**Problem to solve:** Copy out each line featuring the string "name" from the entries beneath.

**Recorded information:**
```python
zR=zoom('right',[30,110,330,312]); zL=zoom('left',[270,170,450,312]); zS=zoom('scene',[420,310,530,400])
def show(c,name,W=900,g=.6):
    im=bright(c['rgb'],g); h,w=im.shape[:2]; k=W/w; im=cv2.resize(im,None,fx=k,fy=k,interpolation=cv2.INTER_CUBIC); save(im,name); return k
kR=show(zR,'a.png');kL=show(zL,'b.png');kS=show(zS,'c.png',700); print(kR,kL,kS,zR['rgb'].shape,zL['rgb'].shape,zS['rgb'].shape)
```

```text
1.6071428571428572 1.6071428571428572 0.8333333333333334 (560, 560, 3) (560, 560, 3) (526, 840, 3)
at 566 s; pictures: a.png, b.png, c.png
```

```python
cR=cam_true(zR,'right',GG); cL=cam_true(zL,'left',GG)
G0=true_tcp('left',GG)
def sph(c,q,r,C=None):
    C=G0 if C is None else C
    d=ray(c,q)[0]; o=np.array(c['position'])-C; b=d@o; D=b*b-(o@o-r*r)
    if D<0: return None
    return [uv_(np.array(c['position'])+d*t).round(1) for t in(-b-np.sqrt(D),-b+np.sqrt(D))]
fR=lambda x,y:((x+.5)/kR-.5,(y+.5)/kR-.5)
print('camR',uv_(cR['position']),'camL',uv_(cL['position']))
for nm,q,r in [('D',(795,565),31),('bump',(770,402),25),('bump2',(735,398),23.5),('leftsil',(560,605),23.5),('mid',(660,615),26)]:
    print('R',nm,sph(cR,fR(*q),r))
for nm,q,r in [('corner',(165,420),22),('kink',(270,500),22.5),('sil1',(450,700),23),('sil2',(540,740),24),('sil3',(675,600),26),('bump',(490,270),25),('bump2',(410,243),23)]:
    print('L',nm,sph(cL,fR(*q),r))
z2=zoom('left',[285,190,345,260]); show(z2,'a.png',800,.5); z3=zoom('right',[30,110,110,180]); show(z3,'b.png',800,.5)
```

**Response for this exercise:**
def show(c,name,W=900,g=.6):
    im=bright(c['rgb'],g); h,w=im.shape[:2]; k=W/w; im=cv2.resize(im,None,fx=k,fy=k,interpolation=cv2.INTER_CUBIC); save(im,name); return k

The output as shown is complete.